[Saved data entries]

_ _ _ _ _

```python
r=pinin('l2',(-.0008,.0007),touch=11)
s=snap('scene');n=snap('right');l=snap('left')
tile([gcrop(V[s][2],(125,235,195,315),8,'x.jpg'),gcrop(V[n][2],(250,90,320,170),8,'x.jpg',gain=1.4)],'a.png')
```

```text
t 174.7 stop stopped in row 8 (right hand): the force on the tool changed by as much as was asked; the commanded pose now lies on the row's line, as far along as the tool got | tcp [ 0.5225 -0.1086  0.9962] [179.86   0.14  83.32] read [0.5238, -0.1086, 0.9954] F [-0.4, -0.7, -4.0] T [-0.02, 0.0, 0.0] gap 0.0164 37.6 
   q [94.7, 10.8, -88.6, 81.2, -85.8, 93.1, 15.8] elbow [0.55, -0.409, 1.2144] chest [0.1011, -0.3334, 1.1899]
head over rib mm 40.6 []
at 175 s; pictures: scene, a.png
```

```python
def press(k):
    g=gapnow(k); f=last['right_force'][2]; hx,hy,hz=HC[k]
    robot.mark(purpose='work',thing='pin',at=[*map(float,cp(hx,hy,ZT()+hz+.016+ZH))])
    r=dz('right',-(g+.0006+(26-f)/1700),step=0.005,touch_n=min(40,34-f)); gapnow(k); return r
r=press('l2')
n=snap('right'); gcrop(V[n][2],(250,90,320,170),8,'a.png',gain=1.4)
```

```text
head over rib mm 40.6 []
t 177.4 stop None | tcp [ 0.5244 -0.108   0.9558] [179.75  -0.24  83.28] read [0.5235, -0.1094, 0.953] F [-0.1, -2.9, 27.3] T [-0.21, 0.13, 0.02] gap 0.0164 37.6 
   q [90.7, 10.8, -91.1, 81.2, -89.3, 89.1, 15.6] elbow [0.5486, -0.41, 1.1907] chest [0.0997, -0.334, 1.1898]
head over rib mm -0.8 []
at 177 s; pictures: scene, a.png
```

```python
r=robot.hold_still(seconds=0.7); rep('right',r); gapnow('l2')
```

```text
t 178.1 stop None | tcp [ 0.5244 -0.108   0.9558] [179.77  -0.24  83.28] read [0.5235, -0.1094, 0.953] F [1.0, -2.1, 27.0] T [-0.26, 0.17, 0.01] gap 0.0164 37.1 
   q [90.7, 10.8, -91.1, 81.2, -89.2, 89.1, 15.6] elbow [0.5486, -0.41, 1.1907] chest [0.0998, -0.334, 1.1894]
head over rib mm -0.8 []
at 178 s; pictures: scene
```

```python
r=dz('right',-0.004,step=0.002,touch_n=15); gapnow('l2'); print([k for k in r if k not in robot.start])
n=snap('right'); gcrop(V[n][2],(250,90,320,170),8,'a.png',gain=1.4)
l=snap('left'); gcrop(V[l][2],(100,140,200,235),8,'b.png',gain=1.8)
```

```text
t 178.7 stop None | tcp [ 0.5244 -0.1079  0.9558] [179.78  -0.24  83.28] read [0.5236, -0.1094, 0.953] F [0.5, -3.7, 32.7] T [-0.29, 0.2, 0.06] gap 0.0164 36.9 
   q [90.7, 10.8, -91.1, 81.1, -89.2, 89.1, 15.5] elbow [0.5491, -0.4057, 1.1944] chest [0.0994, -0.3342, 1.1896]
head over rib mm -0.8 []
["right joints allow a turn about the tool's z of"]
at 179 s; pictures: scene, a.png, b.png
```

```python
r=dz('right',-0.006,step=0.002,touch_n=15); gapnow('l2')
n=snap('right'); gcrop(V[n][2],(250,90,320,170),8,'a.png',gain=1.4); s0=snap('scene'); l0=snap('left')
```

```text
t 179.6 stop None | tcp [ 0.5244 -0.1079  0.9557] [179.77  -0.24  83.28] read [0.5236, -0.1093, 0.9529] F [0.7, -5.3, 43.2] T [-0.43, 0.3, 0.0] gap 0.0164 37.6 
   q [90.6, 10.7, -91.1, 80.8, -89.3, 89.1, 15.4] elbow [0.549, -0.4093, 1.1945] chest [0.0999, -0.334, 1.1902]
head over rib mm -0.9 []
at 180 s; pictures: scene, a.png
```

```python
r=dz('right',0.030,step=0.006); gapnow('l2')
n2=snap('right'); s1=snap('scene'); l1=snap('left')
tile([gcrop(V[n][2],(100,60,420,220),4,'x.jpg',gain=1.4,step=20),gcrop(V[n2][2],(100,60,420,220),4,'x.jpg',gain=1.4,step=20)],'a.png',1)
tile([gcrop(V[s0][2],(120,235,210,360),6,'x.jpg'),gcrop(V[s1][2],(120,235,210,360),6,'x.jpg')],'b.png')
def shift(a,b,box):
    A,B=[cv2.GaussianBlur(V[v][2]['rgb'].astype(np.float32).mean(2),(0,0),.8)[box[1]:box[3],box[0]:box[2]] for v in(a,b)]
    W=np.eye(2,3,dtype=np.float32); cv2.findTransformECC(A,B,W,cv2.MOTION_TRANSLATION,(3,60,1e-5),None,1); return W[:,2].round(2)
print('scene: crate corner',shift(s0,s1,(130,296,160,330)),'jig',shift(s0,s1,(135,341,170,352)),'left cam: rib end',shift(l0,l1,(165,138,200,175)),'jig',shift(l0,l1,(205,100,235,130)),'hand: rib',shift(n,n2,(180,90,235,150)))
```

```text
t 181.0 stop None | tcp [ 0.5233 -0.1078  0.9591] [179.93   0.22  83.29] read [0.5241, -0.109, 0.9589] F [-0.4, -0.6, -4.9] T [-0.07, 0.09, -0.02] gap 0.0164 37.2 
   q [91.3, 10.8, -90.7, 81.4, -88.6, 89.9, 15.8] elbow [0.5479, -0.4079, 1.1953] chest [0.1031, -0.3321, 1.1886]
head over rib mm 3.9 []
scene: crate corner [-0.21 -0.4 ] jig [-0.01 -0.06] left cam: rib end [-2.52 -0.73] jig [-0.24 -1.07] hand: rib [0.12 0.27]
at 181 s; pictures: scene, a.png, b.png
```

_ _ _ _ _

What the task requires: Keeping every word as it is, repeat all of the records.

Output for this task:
```python
r=pinin('l2',(-.0008,.0007),touch=11)
s=snap('scene');n=snap('right');l=snap('left')
tile([gcrop(V[s][2],(125,235,195,315),8,'x.jpg'),gcrop(V[n][2],(250,90,320,170),8,'x.jpg',gain=1.4)],'a.png')
```

```text
t 174.7 stop stopped in row 8 (right hand): the force on the tool changed by as much as was asked; the commanded pose now lies on the row's line, as far along as the tool got | tcp [ 0.5225 -0.1086  0.9962] [179.86   0.14  83.32] read [0.5238, -0.1086, 0.9954] F [-0.4, -0.7, -4.0] T [-0.02, 0.0, 0.0] gap 0.0164 37.6 
   q [94.7, 10.8, -88.6, 81.2, -85.8, 93.1, 15.8] elbow [0.55, -0.409, 1.2144] chest [0.1011, -0.3334, 1.1899]
head over rib mm 40.6 []
at 175 s; pictures: scene, a.png
```

```python
def press(k):
    g=gapnow(k); f=last['right_force'][2]; hx,hy,hz=HC[k]
    robot.mark(purpose='work',thing='pin',at=[*map(float,cp(hx,hy,ZT()+hz+.016+ZH))])
    r=dz('right',-(g+.0006+(26-f)/1700),step=0.005,touch_n=min(40,34-f)); gapnow(k); return r
r=press('l2')
n=snap('right'); gcrop(V[n][2],(250,90,320,170),8,'a.png',gain=1.4)
```

```text
head over rib mm 40.6 []
t 177.4 stop None | tcp [ 0.5244 -0.108   0.9558] [179.75  -0.24  83.28] read [0.5235, -0.1094, 0.953] F [-0.1, -2.9, 27.3] T [-0.21, 0.13, 0.02] gap 0.0164 37.6 
   q [90.7, 10.8, -91.1, 81.2, -89.3, 89.1, 15.6] elbow [0.5486, -0.41, 1.1907] chest [0.0997, -0.334, 1.1898]
head over rib mm -0.8 []
at 177 s; pictures: scene, a.png
```

```python
r=robot.hold_still(seconds=0.7); rep('right',r); gapnow('l2')
```

```text
t 178.1 stop None | tcp [ 0.5244 -0.108   0.9558] [179.77  -0.24  83.28] read [0.5235, -0.1094, 0.953] F [1.0, -2.1, 27.0] T [-0.26, 0.17, 0.01] gap 0.0164 37.1 
   q [90.7, 10.8, -91.1, 81.2, -89.2, 89.1, 15.6] elbow [0.5486, -0.41, 1.1907] chest [0.0998, -0.334, 1.1894]
head over rib mm -0.8 []
at 178 s; pictures: scene
```

```python
r=dz('right',-0.004,step=0.002,touch_n=15); gapnow('l2'); print([k for k in r if k not in robot.start])
n=snap('right'); gcrop(V[n][2],(250,90,320,170),8,'a.png',gain=1.4)
l=snap('left'); gcrop(V[l][2],(100,140,200,235),8,'b.png',gain=1.8)
```

```text
t 178.7 stop None | tcp [ 0.5244 -0.1079  0.9558] [179.78  -0.24  83.28] read [0.5236, -0.1094, 0.953] F [0.5, -3.7, 32.7] T [-0.29, 0.2, 0.06] gap 0.0164 36.9 
   q [90.7, 10.8, -91.1, 81.1, -89.2, 89.1, 15.5] elbow [0.5491, -0.4057, 1.1944] chest [0.0994, -0.3342, 1.1896]
head over rib mm -0.8 []
["right joints allow a turn about the tool's z of"]
at 179 s; pictures: scene, a.png, b.png
```

```python
r=dz('right',-0.006,step=0.002,touch_n=15); gapnow('l2')
n=snap('right'); gcrop(V[n][2],(250,90,320,170),8,'a.png',gain=1.4); s0=snap('scene'); l0=snap('left')
```

```text
t 179.6 stop None | tcp [ 0.5244 -0.1079  0.9557] [179.77  -0.24  83.28] read [0.5236, -0.1093, 0.9529] F [0.7, -5.3, 43.2] T [-0.43, 0.3, 0.0] gap 0.0164 37.6 
   q [90.6, 10.7, -91.1, 80.8, -89.3, 89.1, 15.4] elbow [0.549, -0.4093, 1.1945] chest [0.0999, -0.334, 1.1902]
head over rib mm -0.9 []
at 180 s; pictures: scene, a.png
```

```python
r=dz('right',0.030,step=0.006); gapnow('l2')
n2=snap('right'); s1=snap('scene'); l1=snap('left')
tile([gcrop(V[n][2],(100,60,420,220),4,'x.jpg',gain=1.4,step=20),gcrop(V[n2][2],(100,60,420,220),4,'x.jpg',gain=1.4,step=20)],'a.png',1)
tile([gcrop(V[s0][2],(120,235,210,360),6,'x.jpg'),gcrop(V[s1][2],(120,235,210,360),6,'x.jpg')],'b.png')
def shift(a,b,box):
    A,B=[cv2.GaussianBlur(V[v][2]['rgb'].astype(np.float32).mean(2),(0,0),.8)[box[1]:box[3],box[0]:box[2]] for v in(a,b)]
    W=np.eye(2,3,dtype=np.float32); cv2.findTransformECC(A,B,W,cv2.MOTION_TRANSLATION,(3,60,1e-5),None,1); return W[:,2].round(2)
print('scene: crate corner',shift(s0,s1,(130,296,160,330)),'jig',shift(s0,s1,(135,341,170,352)),'left cam: rib end',shift(l0,l1,(165,138,200,175)),'jig',shift(l0,l1,(205,100,235,130)),'hand: rib',shift(n,n2,(180,90,235,150)))
```

```text
t 181.0 stop None | tcp [ 0.5233 -0.1078  0.9591] [179.93   0.22  83.29] read [0.5241, -0.109, 0.9589] F [-0.4, -0.6, -4.9] T [-0.07, 0.09, -0.02] gap 0.0164 37.2 
   q [91.3, 10.8, -90.7, 81.4, -88.6, 89.9, 15.8] elbow [0.5479, -0.4079, 1.1953] chest [0.1031, -0.3321, 1.1886]
head over rib mm 3.9 []
scene: crate corner [-0.21 -0.4 ] jig [-0.01 -0.06] left cam: rib end [-2.52 -0.73] jig [-0.24 -1.07] hand: rib [0.12 0.27]
at 181 s; pictures: scene, a.png, b.png
```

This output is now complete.